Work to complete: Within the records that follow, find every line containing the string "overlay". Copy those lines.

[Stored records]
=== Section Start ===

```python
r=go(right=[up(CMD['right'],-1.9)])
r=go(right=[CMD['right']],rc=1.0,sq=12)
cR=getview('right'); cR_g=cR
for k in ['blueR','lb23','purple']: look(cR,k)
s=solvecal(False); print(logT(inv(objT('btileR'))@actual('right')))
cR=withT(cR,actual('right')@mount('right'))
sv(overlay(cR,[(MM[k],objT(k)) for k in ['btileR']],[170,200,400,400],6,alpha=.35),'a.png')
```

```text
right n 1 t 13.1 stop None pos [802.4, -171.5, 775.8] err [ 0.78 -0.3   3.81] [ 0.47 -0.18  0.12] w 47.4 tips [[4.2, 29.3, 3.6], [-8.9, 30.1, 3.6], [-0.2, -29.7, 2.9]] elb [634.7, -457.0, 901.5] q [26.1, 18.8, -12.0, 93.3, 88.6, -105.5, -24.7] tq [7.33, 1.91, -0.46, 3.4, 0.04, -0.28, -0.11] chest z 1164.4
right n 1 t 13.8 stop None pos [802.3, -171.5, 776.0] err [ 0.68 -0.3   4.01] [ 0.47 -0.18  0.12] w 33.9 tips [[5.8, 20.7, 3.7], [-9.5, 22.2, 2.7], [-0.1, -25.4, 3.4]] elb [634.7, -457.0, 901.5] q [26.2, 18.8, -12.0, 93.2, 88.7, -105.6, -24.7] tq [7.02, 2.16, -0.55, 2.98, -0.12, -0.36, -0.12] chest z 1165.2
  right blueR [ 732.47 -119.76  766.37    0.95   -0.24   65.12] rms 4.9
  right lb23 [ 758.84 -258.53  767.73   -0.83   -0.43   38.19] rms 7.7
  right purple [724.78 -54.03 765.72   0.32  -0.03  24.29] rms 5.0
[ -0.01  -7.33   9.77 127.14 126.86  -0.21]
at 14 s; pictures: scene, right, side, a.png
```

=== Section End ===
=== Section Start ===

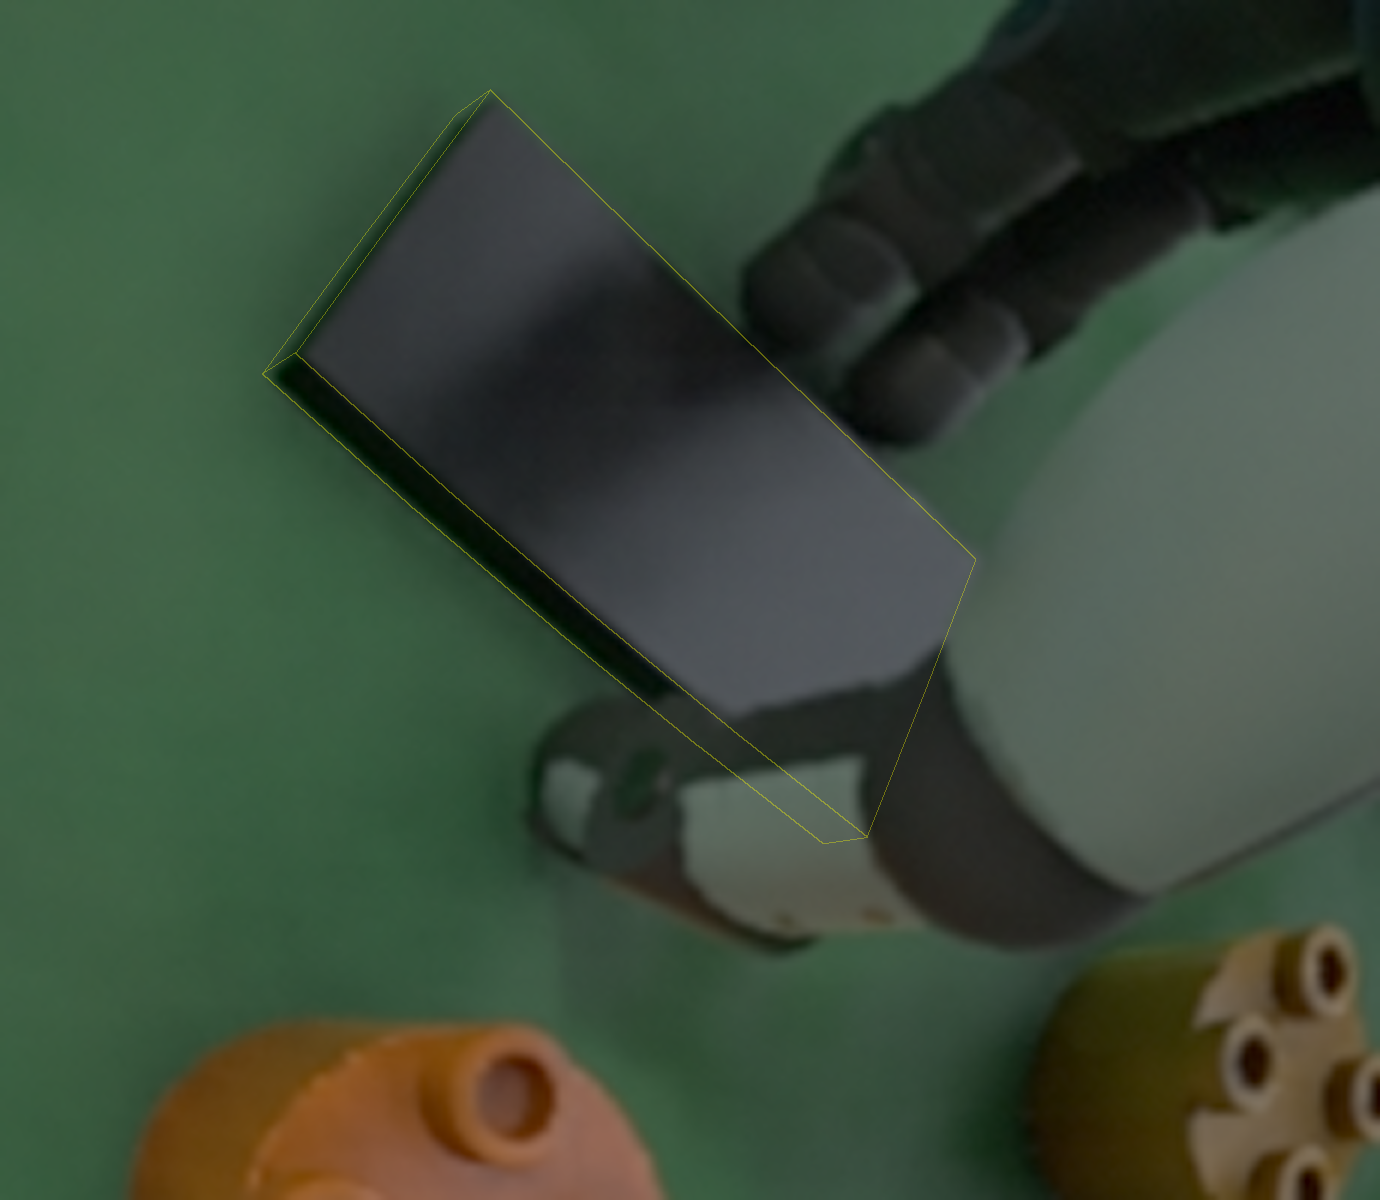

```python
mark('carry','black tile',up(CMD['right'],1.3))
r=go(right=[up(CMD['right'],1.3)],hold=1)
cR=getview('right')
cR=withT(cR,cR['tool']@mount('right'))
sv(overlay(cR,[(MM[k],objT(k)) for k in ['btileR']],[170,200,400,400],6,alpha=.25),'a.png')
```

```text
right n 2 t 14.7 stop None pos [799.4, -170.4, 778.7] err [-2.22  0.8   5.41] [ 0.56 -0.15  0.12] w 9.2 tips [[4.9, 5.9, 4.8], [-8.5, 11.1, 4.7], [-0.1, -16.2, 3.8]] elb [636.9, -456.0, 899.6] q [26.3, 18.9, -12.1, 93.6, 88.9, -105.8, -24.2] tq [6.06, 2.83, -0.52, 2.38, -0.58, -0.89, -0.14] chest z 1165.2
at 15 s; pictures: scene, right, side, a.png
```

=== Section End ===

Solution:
sv(overlay(cR,[(MM[k],objT(k)) for k in ['btileR']],[170,200,400,400],6,alpha=.35),'a.png')
sv(overlay(cR,[(MM[k],objT(k)) for k in ['btileR']],[170,200,400,400],6,alpha=.25),'a.png')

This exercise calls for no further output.